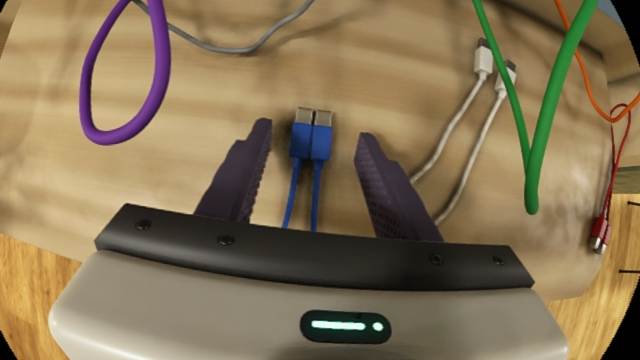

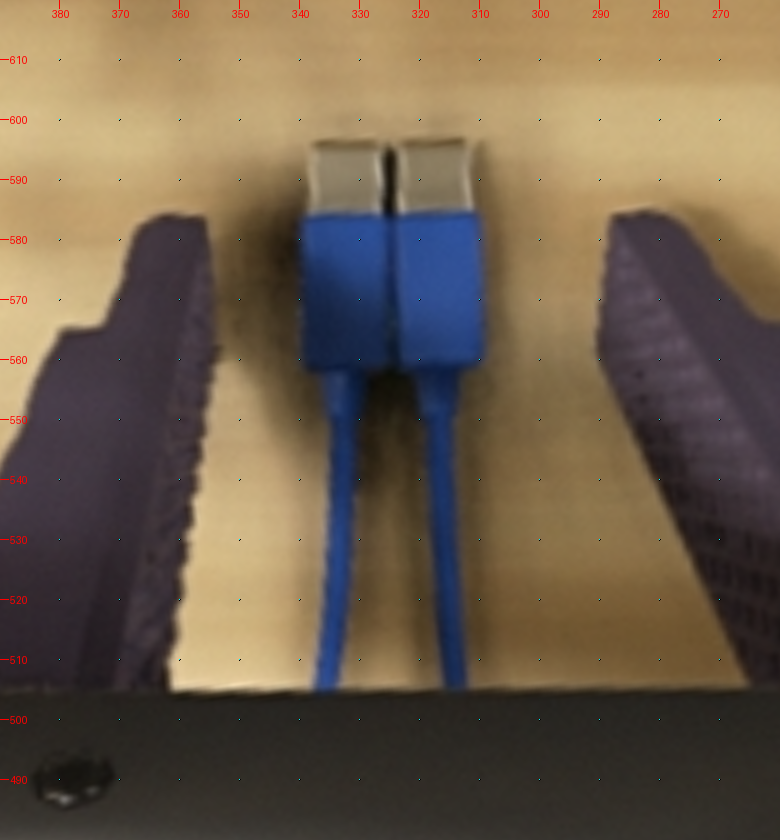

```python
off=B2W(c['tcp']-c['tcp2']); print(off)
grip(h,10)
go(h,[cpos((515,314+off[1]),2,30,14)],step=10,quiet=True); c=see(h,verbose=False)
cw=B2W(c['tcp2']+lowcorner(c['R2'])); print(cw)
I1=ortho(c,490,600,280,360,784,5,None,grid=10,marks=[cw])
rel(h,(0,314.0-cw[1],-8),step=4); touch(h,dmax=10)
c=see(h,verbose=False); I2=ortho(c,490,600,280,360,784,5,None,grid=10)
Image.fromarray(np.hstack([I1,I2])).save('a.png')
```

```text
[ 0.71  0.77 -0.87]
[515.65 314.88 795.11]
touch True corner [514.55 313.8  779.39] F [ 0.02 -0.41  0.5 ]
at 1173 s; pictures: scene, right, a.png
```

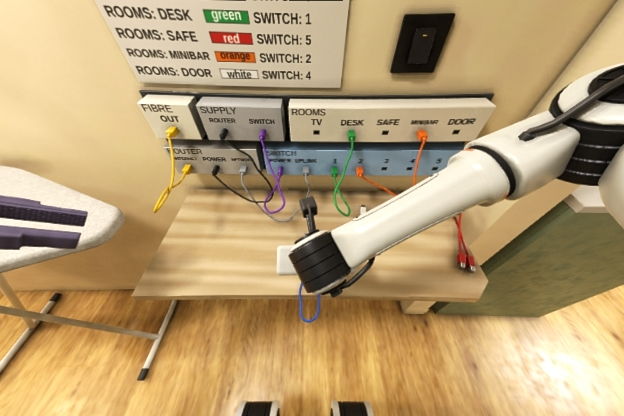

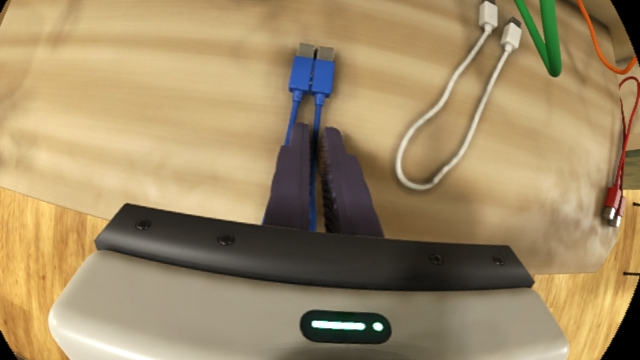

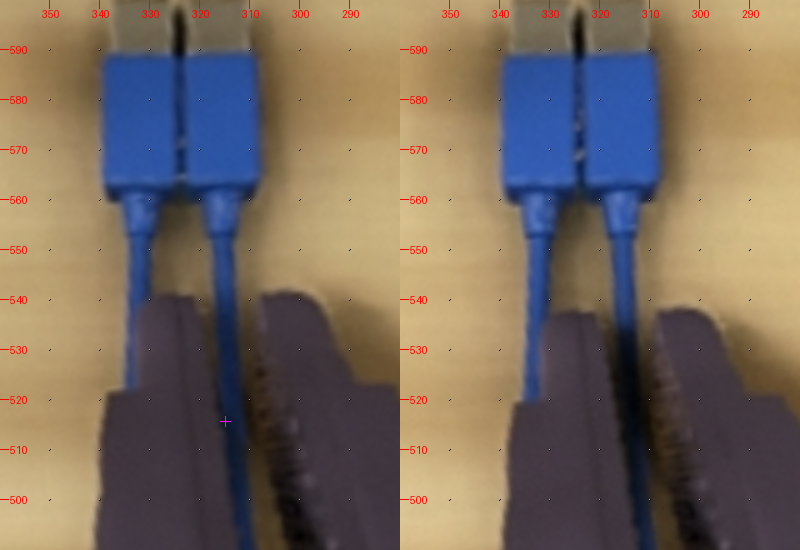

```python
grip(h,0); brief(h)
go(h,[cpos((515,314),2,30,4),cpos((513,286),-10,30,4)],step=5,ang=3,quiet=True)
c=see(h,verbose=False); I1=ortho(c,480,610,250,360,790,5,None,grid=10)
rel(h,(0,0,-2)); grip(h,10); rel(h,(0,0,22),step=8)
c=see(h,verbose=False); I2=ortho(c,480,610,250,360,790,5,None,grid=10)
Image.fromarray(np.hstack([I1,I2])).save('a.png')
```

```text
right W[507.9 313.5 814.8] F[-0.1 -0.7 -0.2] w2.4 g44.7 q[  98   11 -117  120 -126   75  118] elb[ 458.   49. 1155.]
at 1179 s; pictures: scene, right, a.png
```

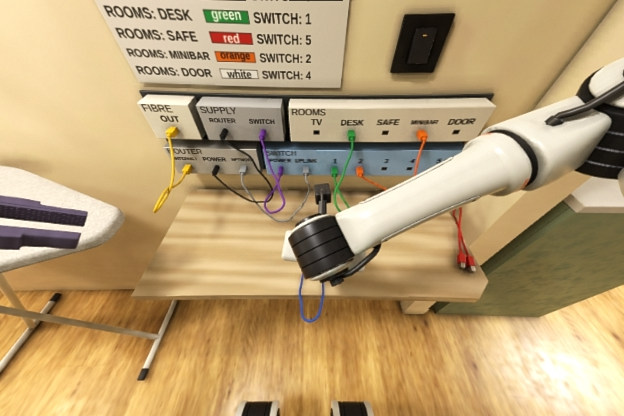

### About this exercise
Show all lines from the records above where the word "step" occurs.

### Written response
go(h,[cpos((515,314+off[1]),2,30,14)],step=10,quiet=True); c=see(h,verbose=False)
rel(h,(0,314.0-cw[1],-8),step=4); touch(h,dmax=10)
go(h,[cpos((515,314),2,30,4),cpos((513,286),-10,30,4)],step=5,ang=3,quiet=True)
rel(h,(0,0,-2)); grip(h,10); rel(h,(0,0,22),step=8)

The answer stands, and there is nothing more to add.